The expected result for given values should be:
+------+-------------+-------------+
| l_id | l_curr_time | r_curr_time |
+------+-------------+-------------+
| 1 | 3 | 5 |
| 1 | 3 | 7 |
| 2 | 4 | 5 |
| 2 | 4 | 7 |
| 3 | 6 | 7 |
| 3 | 6 | 8 |
| 4 | 10 | 11 |
| 4 | 10 | 12 |
+------+-------------+-------------+
I have following solution which works for one closest value. But I do not like it very much because it silently rely on fact that GROUP BY will remain the first occurrence from group:
SELECT l_id, l_curr_time, r_curr_time, time_diff FROM
(
SELECT *, ABS(r_curr_time - l_curr_time) AS time_diff
FROM left_table
JOIN right_table ON 1=1
WHERE r_curr_time >= l_curr_time
ORDER BY l_id ASC, time_diff ASC
) t
GROUP BY l_id;
The output is following:
+------+-------------+-------------+-----------+
| l_id | l_curr_time | r_curr_time | time_diff |
+------+-------------+-------------+-----------+
| 1 | 3 | 5 | 2 |
| 2 | 4 | 5 | 1 |
| 3 | 6 | 7 | 1 |
| 4 | 10 | 11 | 1 |
+------+-------------+-------------+-----------+
4 rows in set (0.00 sec)
As you can see I am doing JOIN ON 1=1 is this OK also for large data (e.g. if both left_table and right_table has 10000 rows then Cartesian product will be 10^8 long)? Despite this lack I thing JOIN ON 1=1 is the only possible solution because first I need to create all possible combinations from existing tables and then pick up the ones which satisfies the condition, but if I'm wrong please correct me. Thanks.

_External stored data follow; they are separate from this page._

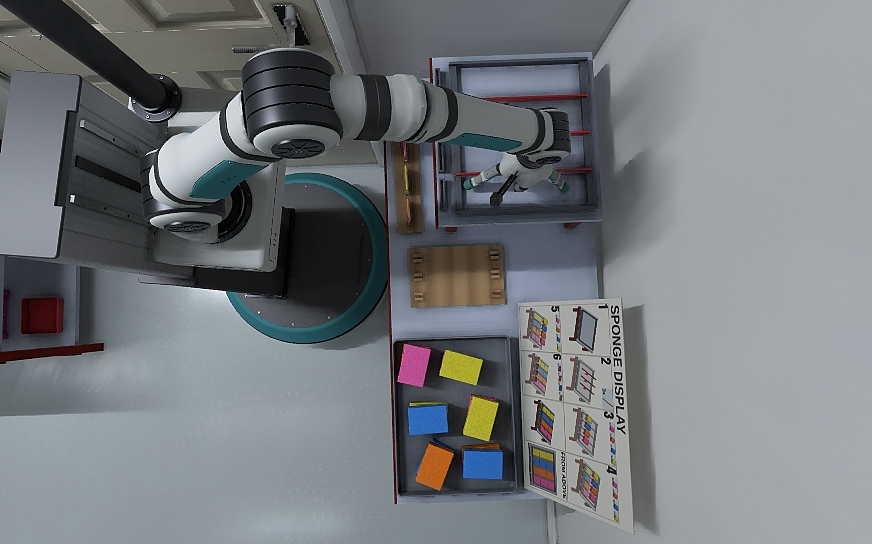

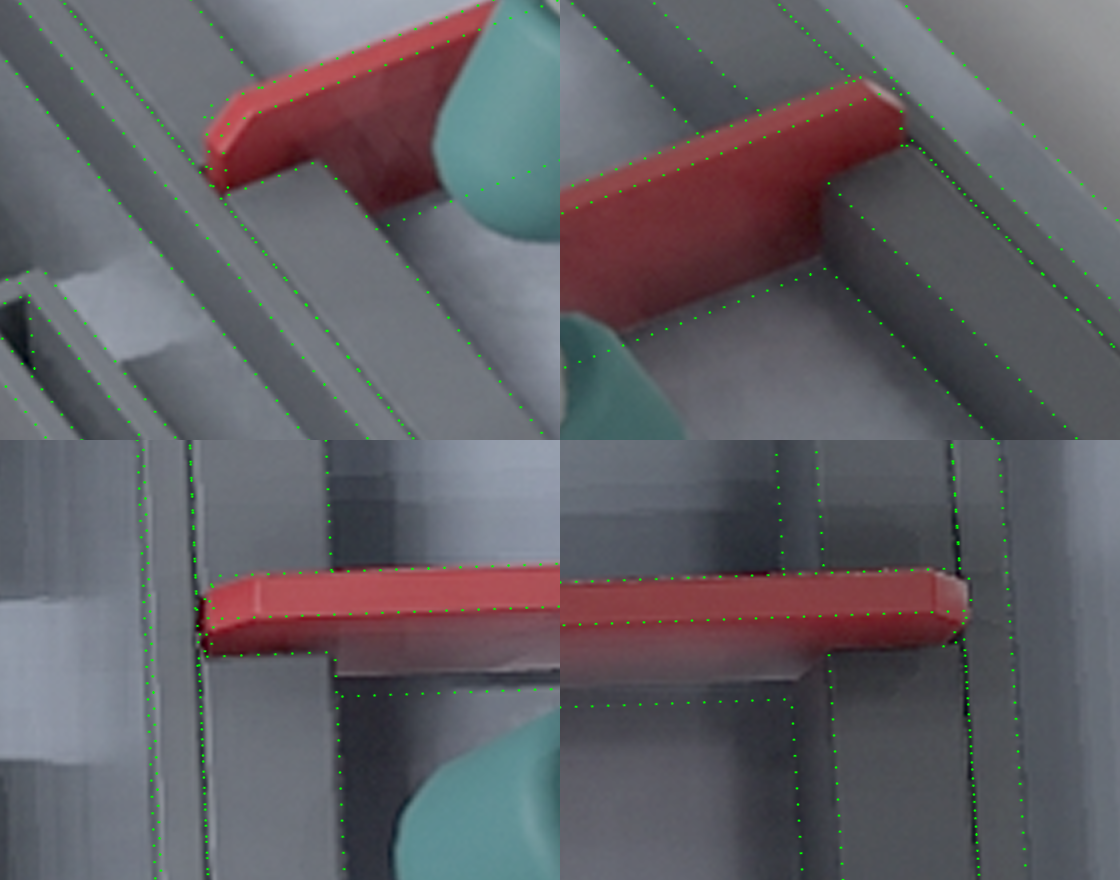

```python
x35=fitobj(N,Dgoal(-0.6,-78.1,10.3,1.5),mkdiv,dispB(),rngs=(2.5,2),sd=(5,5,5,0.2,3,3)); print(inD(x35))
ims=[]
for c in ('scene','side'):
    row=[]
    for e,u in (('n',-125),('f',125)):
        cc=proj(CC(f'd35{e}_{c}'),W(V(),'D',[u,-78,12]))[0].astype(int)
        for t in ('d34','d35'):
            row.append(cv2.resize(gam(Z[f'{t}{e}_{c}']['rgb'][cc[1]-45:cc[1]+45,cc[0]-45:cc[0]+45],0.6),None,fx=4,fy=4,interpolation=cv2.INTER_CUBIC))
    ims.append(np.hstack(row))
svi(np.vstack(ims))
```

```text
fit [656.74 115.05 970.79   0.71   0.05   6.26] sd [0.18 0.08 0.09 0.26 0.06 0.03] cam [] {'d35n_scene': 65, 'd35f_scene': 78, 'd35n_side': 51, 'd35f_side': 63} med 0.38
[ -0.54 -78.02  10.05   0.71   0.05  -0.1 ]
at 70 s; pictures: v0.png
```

This question is not trivial. In SQL Server or postgrsql it would be very easy because of the row_number() over x statement. This is not present in mysql. In mysql you have to deal with variables and chained select statements.
To solve this problem you have to combine multiple concepts. I will try to explain them one after the other to came to a solution that fits your question.
Lets start easy: How to build a table that contains the information of left_table and right_table?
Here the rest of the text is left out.